Heffernan is right. Time is of the essence that we ask critical questions. Indeed, dozens of researchers, including me, question the policies behind the dependence of America on a few giant farms for most of its food.

Now the UN is taking part in this debate. On Sept. 18, 2013, the UN Conference on Trade and Development issued a report prepared by 50 international experts. The report is warning the world to rapidly move from large farms to small farms, from "a linear to a holistic approach in agricultural management," resulting in pro-poor development policies.
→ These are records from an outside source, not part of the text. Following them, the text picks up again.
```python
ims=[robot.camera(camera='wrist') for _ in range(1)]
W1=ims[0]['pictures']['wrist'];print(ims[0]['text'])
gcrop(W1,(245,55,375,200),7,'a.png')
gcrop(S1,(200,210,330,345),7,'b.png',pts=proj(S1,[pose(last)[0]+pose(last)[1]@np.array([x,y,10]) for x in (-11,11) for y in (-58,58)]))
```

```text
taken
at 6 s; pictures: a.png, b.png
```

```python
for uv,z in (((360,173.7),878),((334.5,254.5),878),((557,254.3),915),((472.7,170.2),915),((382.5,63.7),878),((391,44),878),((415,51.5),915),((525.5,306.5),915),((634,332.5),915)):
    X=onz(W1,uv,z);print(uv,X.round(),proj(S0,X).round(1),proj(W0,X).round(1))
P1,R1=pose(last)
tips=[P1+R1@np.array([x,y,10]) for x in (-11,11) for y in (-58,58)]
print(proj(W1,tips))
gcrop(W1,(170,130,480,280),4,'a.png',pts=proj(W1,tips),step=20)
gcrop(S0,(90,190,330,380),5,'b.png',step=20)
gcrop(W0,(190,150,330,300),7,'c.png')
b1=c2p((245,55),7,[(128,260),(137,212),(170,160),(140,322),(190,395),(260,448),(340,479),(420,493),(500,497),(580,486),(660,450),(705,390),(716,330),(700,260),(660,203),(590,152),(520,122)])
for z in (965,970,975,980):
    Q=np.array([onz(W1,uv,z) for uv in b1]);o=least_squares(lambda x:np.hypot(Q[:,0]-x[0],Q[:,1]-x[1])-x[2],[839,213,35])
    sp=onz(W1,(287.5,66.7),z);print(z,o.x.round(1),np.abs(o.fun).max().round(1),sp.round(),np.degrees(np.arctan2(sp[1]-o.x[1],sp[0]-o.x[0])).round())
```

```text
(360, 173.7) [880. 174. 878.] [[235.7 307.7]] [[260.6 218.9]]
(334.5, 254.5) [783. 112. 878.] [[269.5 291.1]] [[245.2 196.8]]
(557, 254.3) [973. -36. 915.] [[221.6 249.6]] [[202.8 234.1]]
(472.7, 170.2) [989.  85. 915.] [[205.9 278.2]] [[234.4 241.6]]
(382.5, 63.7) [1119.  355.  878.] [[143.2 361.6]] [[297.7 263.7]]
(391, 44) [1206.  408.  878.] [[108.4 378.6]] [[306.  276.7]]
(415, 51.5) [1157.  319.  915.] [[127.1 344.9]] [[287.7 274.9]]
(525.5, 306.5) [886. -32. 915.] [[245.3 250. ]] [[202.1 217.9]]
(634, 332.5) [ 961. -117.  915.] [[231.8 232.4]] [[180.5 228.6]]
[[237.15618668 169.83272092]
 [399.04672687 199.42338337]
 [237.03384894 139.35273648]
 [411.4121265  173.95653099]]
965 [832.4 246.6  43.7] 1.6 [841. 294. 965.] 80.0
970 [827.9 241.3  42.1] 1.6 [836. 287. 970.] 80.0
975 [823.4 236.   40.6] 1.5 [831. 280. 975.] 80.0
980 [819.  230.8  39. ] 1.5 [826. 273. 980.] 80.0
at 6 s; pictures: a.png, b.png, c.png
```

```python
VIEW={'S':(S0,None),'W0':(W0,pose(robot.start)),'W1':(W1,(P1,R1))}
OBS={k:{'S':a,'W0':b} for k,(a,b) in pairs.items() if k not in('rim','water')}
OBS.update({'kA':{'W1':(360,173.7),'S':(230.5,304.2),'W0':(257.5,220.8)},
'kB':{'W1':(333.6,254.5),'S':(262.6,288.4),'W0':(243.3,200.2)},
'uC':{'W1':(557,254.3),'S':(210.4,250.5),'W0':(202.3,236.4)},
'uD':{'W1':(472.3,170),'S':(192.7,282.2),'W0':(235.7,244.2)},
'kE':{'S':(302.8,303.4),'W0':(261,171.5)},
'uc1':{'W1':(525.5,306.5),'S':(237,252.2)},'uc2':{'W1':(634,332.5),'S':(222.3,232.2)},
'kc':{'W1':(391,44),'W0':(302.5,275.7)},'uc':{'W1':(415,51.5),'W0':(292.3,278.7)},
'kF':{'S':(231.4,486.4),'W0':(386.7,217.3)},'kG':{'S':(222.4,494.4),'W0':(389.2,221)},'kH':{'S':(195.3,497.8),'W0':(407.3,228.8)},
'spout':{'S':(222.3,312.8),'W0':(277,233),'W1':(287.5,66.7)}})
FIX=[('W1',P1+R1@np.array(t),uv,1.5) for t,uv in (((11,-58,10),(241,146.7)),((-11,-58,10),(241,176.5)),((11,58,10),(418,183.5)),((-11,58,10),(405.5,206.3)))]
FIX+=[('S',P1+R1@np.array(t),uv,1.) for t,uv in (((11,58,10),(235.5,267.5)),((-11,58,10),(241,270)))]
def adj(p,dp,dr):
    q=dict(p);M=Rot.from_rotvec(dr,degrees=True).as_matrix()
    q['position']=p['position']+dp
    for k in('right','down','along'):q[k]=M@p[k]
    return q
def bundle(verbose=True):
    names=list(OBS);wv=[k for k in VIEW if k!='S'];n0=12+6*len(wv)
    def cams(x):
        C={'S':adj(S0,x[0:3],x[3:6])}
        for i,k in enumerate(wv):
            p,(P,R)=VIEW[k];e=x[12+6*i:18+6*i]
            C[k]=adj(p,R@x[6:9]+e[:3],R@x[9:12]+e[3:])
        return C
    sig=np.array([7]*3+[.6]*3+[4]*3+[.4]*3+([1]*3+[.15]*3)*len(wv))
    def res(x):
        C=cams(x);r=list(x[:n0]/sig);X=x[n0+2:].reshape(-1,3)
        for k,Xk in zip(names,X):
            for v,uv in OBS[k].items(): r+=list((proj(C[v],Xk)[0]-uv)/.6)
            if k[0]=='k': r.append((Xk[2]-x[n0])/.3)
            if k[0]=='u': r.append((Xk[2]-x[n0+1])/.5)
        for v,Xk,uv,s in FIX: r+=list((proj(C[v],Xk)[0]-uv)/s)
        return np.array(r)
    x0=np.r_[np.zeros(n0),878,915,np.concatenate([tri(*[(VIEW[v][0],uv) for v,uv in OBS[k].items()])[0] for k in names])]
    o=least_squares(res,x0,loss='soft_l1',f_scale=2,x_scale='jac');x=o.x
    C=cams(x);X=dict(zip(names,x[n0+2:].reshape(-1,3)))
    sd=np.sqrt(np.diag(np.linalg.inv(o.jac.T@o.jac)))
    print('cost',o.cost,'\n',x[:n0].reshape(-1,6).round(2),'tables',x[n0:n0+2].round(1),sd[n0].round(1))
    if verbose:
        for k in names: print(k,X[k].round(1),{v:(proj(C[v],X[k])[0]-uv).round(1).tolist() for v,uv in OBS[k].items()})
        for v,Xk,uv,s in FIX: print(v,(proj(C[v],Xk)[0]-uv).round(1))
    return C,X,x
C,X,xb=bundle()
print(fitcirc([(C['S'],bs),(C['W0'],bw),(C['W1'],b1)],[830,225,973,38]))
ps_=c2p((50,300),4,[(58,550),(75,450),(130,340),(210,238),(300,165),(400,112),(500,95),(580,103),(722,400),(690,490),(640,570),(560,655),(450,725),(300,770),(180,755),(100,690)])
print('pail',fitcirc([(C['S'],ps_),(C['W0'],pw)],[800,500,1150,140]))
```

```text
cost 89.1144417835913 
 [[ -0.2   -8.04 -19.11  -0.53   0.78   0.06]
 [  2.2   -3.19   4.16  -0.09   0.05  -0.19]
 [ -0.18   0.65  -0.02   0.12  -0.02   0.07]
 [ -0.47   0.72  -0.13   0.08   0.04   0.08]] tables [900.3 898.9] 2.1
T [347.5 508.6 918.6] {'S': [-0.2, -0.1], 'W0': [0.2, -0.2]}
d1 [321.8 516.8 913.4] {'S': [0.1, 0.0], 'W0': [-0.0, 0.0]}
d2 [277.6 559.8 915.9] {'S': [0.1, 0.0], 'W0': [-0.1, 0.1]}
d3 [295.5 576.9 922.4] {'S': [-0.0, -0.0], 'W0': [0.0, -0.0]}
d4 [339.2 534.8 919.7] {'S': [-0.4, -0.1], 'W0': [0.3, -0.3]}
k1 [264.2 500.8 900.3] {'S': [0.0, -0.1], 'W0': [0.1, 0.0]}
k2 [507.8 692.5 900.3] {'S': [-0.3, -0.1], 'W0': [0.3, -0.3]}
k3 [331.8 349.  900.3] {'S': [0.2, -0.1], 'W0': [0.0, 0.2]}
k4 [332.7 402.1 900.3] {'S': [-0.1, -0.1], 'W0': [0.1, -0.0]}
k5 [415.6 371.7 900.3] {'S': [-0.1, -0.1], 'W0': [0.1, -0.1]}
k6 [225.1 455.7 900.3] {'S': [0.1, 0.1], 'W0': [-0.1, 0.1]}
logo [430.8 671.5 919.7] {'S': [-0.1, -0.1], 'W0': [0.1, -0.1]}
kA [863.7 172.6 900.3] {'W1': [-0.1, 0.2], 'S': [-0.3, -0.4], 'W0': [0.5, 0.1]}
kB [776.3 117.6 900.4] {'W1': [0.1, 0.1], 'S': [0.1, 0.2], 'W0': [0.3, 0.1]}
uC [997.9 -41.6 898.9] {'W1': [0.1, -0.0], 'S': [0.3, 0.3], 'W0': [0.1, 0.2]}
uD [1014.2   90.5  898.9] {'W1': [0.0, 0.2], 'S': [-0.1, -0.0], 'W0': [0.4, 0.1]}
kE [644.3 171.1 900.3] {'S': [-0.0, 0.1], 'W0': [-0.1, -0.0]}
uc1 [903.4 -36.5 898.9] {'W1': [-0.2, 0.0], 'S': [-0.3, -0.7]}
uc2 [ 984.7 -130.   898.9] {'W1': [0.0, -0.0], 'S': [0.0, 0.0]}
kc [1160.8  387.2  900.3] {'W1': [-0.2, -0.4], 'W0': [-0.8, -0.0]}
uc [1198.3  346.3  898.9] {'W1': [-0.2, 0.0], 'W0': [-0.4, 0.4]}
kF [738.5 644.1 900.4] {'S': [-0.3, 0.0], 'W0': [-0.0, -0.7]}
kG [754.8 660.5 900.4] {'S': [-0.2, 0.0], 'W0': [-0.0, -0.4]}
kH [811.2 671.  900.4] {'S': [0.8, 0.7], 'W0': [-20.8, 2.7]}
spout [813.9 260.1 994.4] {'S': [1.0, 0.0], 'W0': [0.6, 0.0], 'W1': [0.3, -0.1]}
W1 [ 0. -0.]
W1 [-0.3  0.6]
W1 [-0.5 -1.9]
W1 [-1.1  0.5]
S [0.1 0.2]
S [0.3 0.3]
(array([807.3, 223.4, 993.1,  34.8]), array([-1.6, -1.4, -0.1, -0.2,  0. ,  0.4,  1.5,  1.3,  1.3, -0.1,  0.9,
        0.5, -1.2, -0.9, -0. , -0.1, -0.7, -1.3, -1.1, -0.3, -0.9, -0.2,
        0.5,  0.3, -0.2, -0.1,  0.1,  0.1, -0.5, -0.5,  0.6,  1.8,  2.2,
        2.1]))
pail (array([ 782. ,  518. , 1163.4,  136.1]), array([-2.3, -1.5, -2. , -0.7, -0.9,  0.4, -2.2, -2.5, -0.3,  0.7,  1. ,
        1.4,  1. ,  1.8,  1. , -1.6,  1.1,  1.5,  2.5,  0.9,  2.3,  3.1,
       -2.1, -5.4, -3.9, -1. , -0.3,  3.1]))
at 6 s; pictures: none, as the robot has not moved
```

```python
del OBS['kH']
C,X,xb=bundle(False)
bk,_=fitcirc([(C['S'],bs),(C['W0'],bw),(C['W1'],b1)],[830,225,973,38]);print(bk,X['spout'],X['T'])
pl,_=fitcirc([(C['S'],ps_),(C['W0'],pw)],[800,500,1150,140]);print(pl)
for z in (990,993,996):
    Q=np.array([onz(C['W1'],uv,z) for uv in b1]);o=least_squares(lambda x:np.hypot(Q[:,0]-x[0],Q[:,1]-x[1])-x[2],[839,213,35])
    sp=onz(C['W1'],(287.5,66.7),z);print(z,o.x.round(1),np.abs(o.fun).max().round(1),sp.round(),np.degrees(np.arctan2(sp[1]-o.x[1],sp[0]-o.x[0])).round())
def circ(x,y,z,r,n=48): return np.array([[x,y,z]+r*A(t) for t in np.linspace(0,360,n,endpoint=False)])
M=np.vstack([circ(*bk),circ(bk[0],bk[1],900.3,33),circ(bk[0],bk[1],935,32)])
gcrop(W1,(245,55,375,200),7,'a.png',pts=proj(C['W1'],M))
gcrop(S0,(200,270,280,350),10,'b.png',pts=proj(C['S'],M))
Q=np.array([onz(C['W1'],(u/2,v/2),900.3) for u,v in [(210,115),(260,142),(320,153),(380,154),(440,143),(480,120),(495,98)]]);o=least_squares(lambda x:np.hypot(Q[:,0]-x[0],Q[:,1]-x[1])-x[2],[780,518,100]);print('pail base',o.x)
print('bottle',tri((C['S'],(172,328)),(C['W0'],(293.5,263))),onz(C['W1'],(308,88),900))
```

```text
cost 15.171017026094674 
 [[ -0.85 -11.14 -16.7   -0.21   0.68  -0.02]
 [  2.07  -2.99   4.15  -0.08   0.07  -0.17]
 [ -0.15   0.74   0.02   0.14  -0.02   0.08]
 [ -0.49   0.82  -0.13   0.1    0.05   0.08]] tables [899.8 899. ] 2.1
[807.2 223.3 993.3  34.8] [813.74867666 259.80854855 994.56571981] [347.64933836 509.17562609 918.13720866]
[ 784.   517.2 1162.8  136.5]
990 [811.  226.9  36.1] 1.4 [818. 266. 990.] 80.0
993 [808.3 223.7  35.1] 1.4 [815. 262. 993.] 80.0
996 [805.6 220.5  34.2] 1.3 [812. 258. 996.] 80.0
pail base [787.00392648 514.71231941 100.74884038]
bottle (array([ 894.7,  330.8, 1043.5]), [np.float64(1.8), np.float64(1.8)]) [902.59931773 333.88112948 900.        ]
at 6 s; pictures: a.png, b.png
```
The report, "Wake up before it is too late: Make agriculture truly sustainable now for food security in a changing climate," cited the following ominous trends:

In just the last two years food prices were 80 percent higher than the prices for the years 2003 to 2008; in the last 40 years global cereal production doubled but global fertilizer use increased by eight times; industrialized agriculture has caused "irreparable environmental damage" to biodiversity, water and soil; industrialized agriculture in the tropics is the most significant source of global warming gases; rich foreigners are responsible for "land grabbing" in the tropics: the value of this land is worth five to ten times the "aid" the tropics receive from affluent governments of the North.

Hunger and malnutrition, meanwhile, are hitting hard two billion people. Some 75 percent of the hungry and malnourished are peasants and farm workers. And this tragedy is unfolding not because there's food scarcity. On the contrary, the report says, there's enough food for 12 to 14 billion people.

An additional handicap of large-scale one-crop farming is that it does not provide sufficient affordable food where it is needed the most. Thus, the report urges the world to enable the rural poor to become self-sufficient in food.

"Farming in rich and poor nations alike," the report says, "should shift from monoculture [agribusiness] towards greater varieties of crops, reduced use of fertilizers and other inputs, greater support for small-scale farmers, and more locally focused production and consumption of food."

The world ought to heed this timely advice -- and wake up. Global warming will "drastically impact agriculture," especially in sub-Saharan Africa and South Asia. If left unchanged, industrial agriculture will threaten the security of the twenty-first century.

Global warming, hunger, population growth and environmental crises, the report warns, are bound to "increase the frequency and severity of riots, caused by food hikes, with concomitant political instability, and international tension, linked to resource conflicts and migratory movements of starving populations."